President Donald Trump heads into a midterm referendum on his presidency showing no real progress on a core promise: to raise the wages of America’s “forgotten man and woman.” Once the impact of inflation is included, ordinary Americans’ hourly earnings are lower than they were a year ago. Real wages have remained mostly stagnant despite an expanding economy, record stock prices, soaring corporate profits and a giant deficit-fueled stimulus from Trump’s tax cuts that took effect Jan. 1. The Trump administration claimed its policies would immediately boost wages, with its tax overhaul ultimately increasing average pay by $4,000 to $9,000. That hasn’t happened. And though Trump regularly boasts of the economy’s performance, many Americans don’t feel they’re sharing in the gains — a risk for Republicans as they seek to defend their House and Senate majorities in November elections.
A majority of voters believes their personal financial situation has remained the same or gotten worse over the past two years, said Tim Malloy, assistant director of the Quinnipiac University poll. “When you look at that backbone of the country — the middle class — people think that there’s stagnancy and not much has happened for them,” although “things might be marginally better nationwide,” he said. “That could be a problem in the midterms for a lot of people. At least some people believe that promises were not fulfilled.” Inflation-adjusted hourly wages dropped 0.2 percent in July from a year earlier, their worst reading since 2012, according to the Labor Department, amid faster price gains. They’ve grown at an average 0.3 percent annual pace under Trump overall, compared with 1.1 percent during Barack Obama’s second term.

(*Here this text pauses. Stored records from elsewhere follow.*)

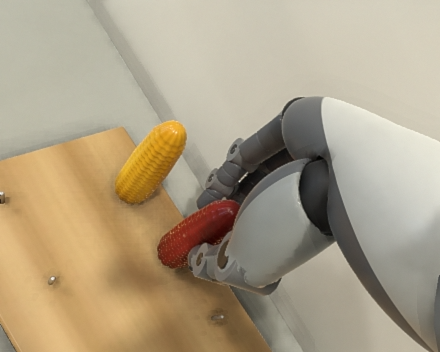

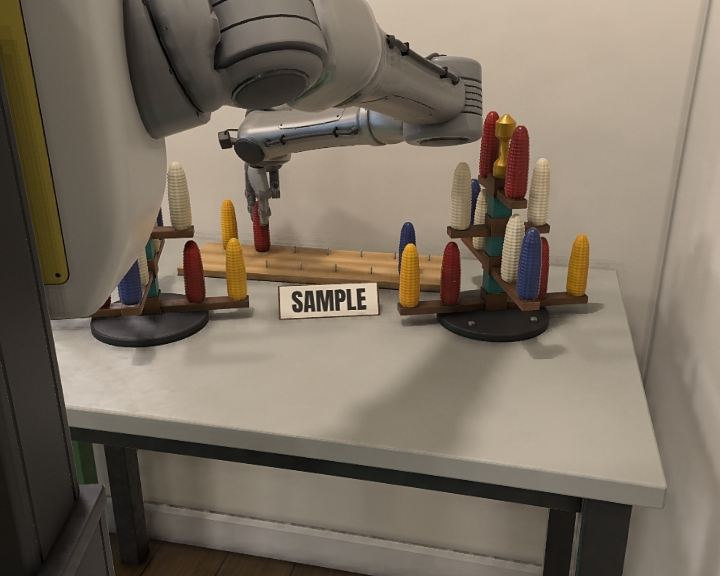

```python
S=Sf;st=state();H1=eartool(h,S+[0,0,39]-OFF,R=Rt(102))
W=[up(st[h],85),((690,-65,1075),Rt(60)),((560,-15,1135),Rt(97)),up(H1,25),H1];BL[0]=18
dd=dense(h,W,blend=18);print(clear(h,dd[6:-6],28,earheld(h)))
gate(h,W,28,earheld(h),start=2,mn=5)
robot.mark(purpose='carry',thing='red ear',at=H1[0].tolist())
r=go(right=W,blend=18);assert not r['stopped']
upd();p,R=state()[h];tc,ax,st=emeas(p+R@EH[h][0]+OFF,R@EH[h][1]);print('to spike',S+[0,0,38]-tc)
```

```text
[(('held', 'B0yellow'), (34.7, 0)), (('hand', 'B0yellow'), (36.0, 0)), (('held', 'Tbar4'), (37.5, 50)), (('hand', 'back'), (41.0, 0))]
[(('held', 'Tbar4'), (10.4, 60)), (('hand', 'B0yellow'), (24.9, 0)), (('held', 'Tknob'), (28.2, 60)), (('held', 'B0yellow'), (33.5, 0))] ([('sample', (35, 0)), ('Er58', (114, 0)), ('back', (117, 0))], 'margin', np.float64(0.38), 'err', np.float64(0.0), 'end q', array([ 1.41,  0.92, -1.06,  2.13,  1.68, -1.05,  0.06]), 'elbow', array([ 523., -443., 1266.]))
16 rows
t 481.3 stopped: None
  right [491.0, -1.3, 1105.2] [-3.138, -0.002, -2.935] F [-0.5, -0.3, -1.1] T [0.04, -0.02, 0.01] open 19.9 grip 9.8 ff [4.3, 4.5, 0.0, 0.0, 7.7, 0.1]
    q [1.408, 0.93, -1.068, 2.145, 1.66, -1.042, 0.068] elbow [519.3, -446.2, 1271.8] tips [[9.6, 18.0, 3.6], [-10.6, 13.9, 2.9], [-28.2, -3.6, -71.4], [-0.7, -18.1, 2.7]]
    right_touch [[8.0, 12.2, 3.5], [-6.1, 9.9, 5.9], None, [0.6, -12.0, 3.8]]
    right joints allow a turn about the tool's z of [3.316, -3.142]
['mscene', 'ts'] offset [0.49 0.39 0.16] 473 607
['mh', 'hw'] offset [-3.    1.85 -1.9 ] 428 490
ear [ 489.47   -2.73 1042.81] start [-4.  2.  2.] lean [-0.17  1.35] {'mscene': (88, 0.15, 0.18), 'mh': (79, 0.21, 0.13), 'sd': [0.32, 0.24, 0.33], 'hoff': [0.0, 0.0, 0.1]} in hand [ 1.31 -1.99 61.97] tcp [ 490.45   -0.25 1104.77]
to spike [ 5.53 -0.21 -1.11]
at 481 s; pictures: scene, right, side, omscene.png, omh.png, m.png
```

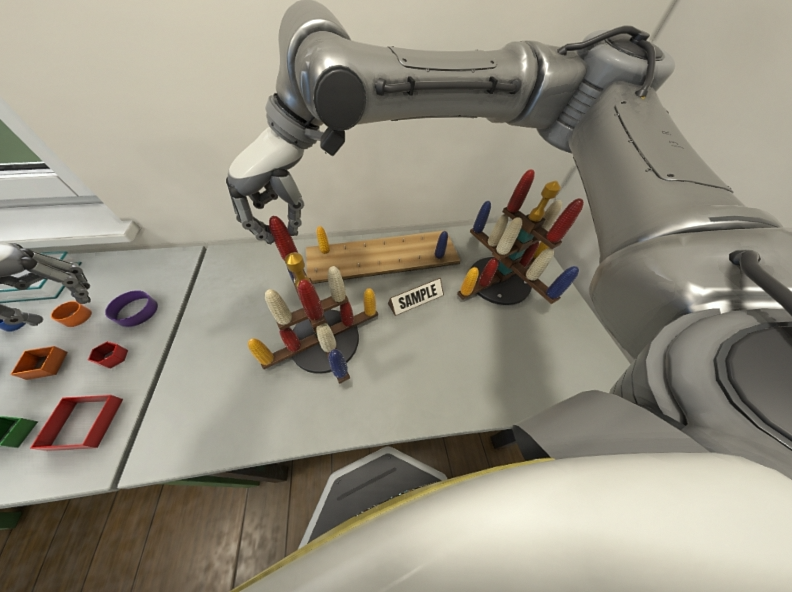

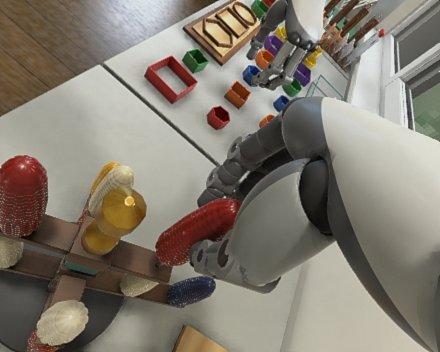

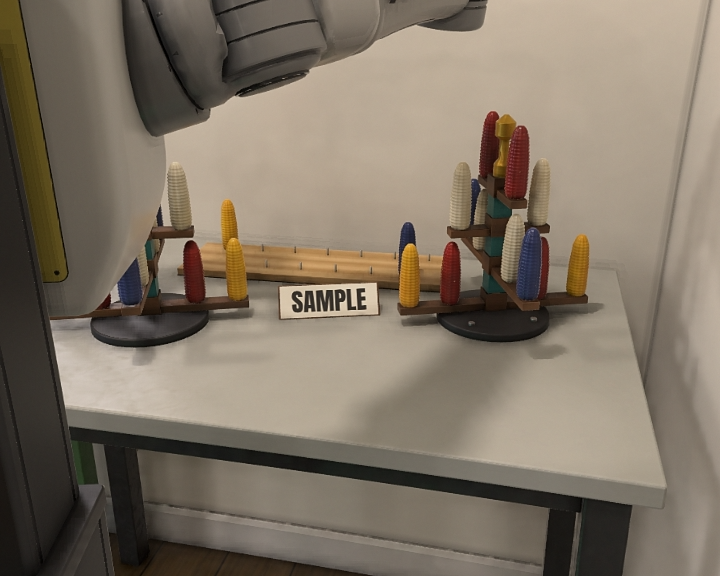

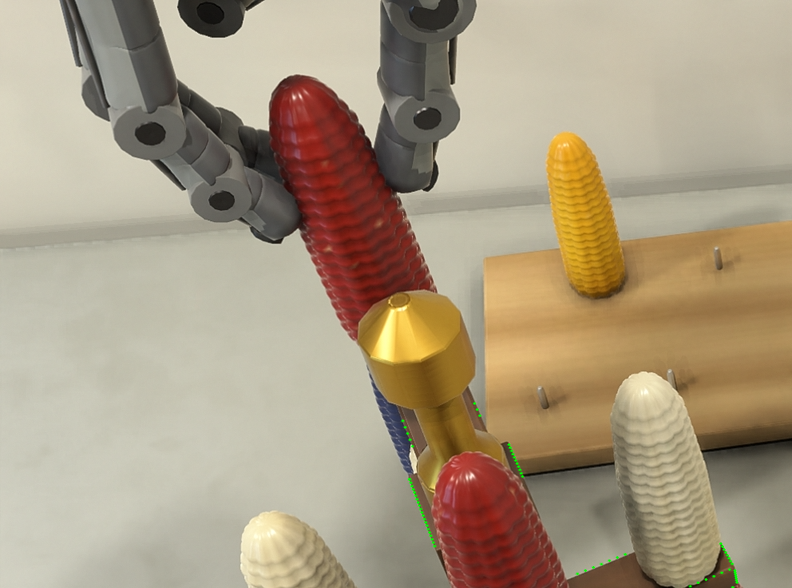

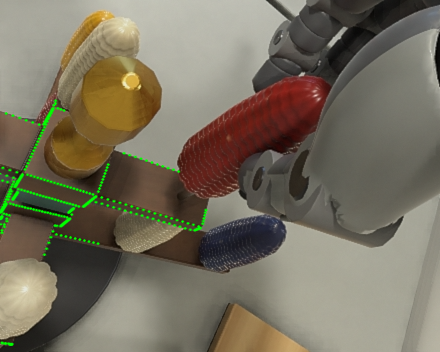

As a candidate, Trump excoriated his predecessor for slow growth in American workers’ incomes. “Household incomes are over $4,000 less today than they were 16 years ago,” he said during a campaign rally in Pensacola, Florida, in September 2016. “We’ll get your salaries and your wages up, up, up.” Workers are still waiting. By a margin of 58 percent to 38 percent, U.S. voters believe the Trump administration isn’t doing enough to help middle-class Americans, according to a Quinnipiac University poll released Aug. 14.

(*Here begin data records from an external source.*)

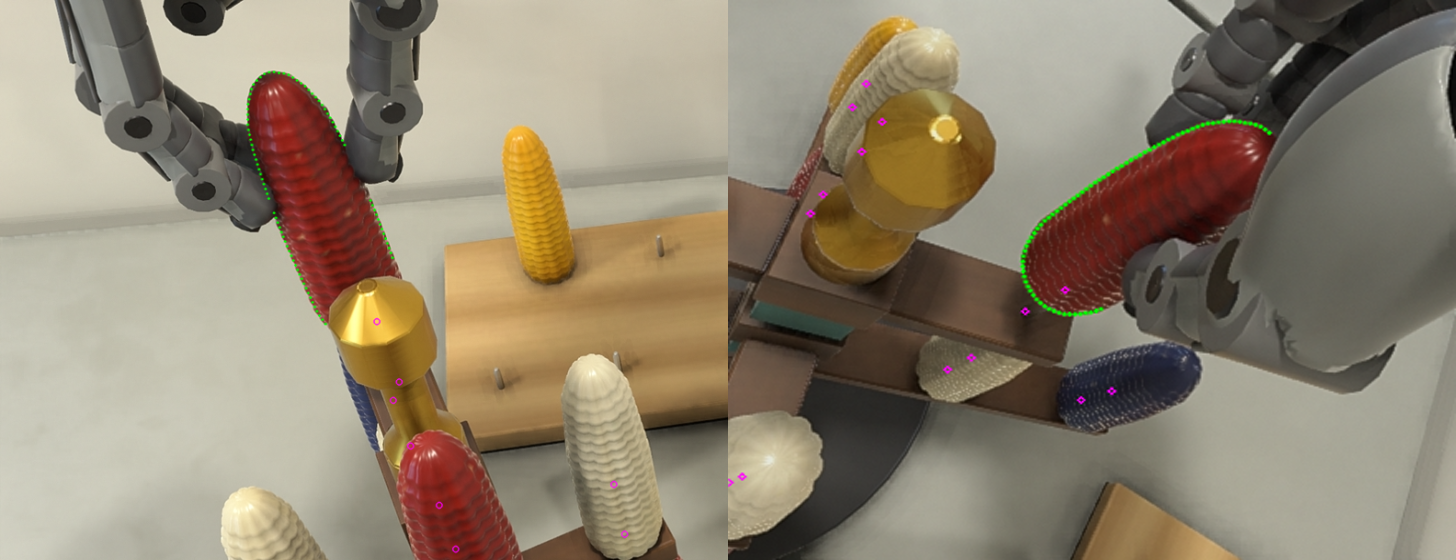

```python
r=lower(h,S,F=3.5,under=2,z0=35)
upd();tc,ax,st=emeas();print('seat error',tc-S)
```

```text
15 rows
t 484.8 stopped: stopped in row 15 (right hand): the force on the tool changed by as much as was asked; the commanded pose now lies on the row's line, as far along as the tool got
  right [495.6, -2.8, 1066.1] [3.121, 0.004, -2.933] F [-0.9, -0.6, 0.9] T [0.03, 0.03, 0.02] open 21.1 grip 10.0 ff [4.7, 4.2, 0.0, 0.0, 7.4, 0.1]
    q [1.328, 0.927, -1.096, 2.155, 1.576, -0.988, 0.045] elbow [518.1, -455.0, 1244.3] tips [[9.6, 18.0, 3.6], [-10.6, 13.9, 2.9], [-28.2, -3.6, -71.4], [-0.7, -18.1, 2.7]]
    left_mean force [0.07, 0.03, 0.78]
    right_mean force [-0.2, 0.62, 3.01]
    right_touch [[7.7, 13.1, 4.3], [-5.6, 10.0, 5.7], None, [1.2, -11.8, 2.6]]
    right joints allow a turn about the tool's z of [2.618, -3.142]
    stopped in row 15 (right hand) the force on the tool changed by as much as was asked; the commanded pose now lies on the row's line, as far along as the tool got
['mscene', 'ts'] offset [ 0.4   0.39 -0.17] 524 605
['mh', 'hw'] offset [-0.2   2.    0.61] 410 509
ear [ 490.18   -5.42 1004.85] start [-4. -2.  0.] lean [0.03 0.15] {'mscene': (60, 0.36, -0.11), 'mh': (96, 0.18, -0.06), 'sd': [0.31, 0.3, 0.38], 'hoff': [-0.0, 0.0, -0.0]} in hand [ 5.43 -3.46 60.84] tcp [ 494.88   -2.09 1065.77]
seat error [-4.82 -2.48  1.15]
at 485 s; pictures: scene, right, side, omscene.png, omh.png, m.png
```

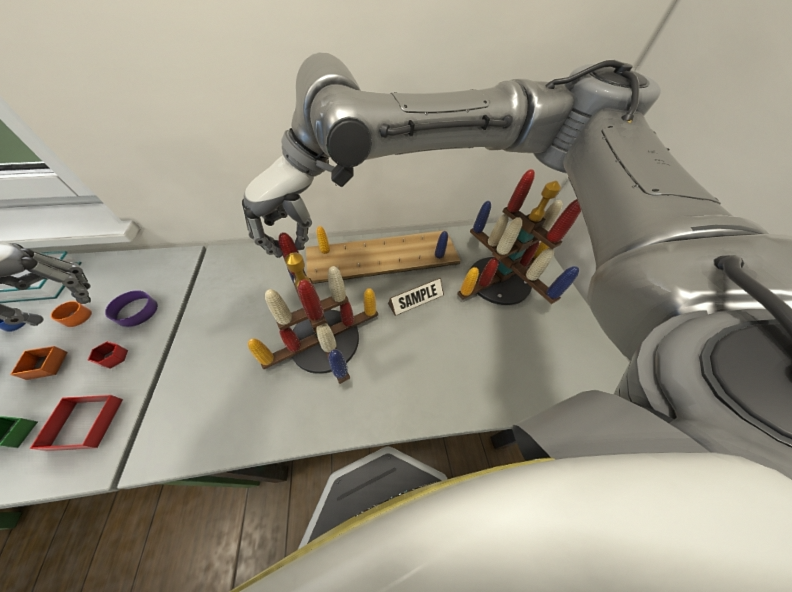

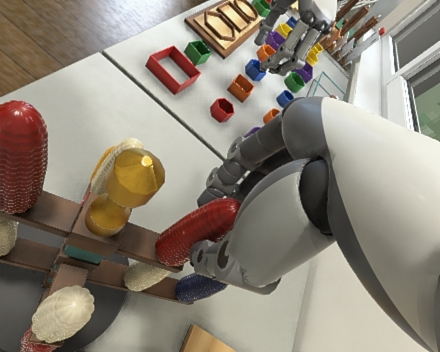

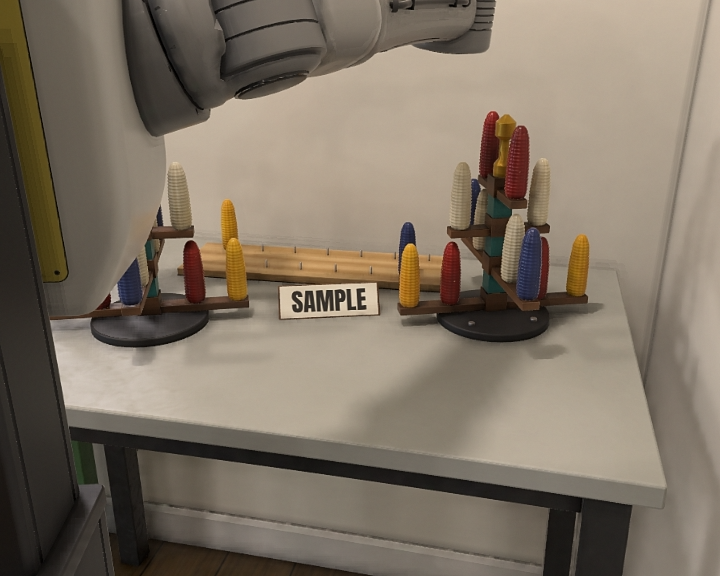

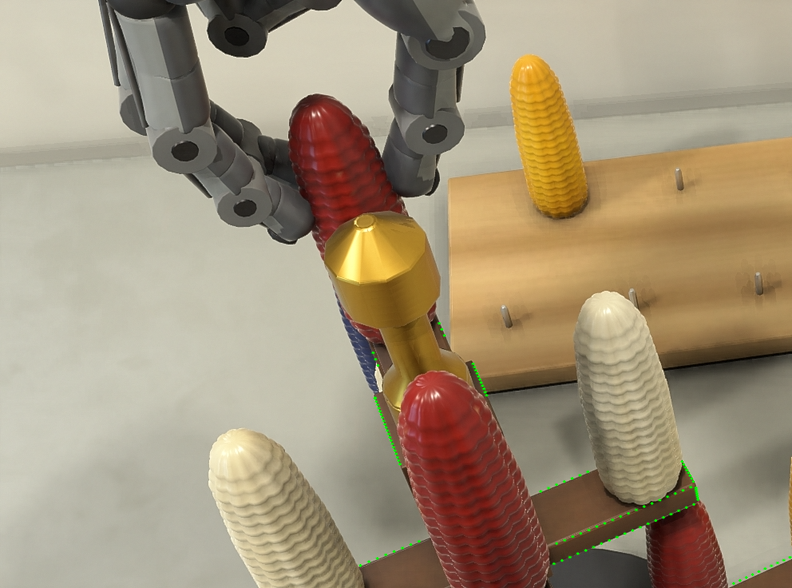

Trump has been telling voters that wages already are rising at historic rates, though economic data don’t show it. In various recent speeches, he has falsely claimed that wages are going up for the first time in 18 years, 19 years, 20 years, 21 years and 22 years. “We have so many jobs now coming in, but they’re raising wages,” Trump said last month at a roundtable event in Iowa. “The first time that’s happened in 19 years, where wages are going up.” Average hourly earnings — not accounting for inflation — rose 2.7 percent in July from a year earlier, the same pace as the 12-month period before Trump’s election. They’ve been rising at an average 2.2 percent pace since the recession ended in mid-2009. Trump’s claim is also belied by other measures of wages often used by economists, including the employment cost index and the Federal Reserve Bank of Atlanta’s wage-growth tracker.

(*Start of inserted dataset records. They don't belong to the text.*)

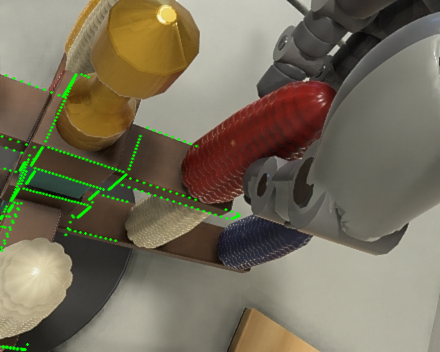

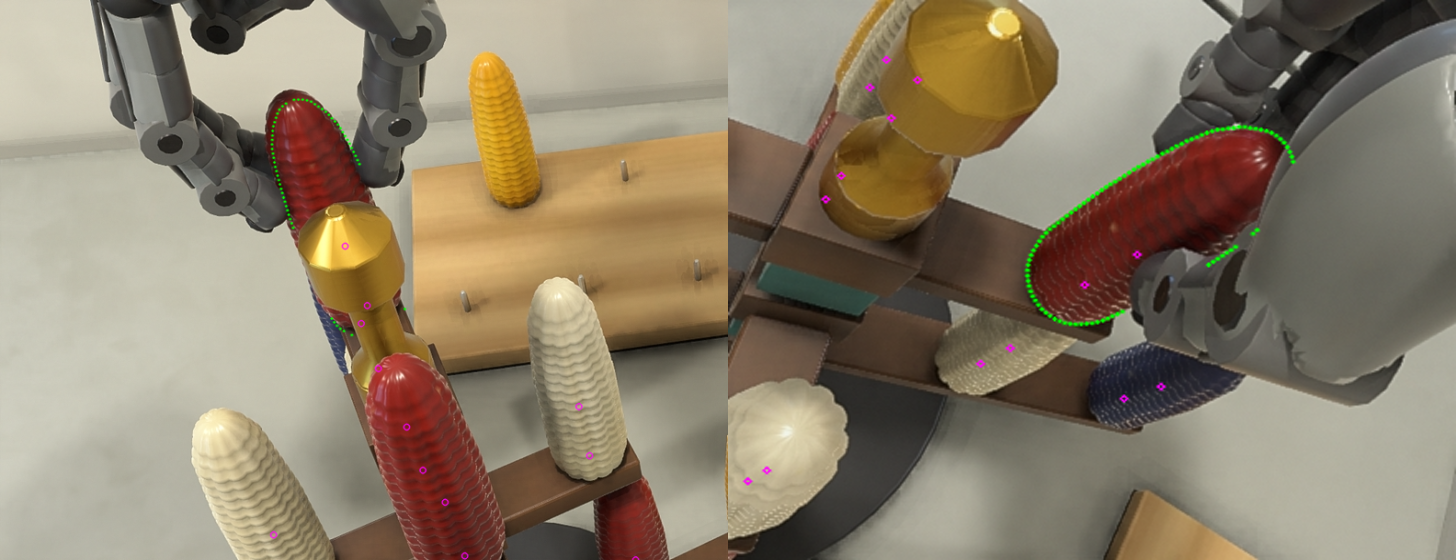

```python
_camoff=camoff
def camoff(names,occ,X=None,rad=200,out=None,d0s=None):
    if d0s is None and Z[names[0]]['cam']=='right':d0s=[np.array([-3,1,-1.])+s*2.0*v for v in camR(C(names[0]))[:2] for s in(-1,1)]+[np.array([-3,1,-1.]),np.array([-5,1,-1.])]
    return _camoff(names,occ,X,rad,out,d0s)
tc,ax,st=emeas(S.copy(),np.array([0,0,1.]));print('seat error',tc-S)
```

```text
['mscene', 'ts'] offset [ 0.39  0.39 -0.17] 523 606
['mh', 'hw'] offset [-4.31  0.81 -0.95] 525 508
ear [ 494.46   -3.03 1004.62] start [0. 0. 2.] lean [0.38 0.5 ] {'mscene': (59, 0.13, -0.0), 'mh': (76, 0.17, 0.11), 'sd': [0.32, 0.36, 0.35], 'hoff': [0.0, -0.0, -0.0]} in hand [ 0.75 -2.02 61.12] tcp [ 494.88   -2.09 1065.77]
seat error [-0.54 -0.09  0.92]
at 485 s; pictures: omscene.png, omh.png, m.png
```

Tepid wage growth throughout the current economic expansion also bedeviled the Obama administration and remains one of the biggest challenges even with unemployment near the lowest level since 1969. On top of that, workers are failing to reap benefits of legislation cutting corporate taxes, an outcome predicted by some economists before Congress passed the law in December. “It was our expectation that the major elements of the tax plan likely wouldn’t trickle down into stronger wages for the average worker,” said Michael Gapen, chief U.S. economist at Barclays Plc. “It was more likely to go as returns to shareholders.”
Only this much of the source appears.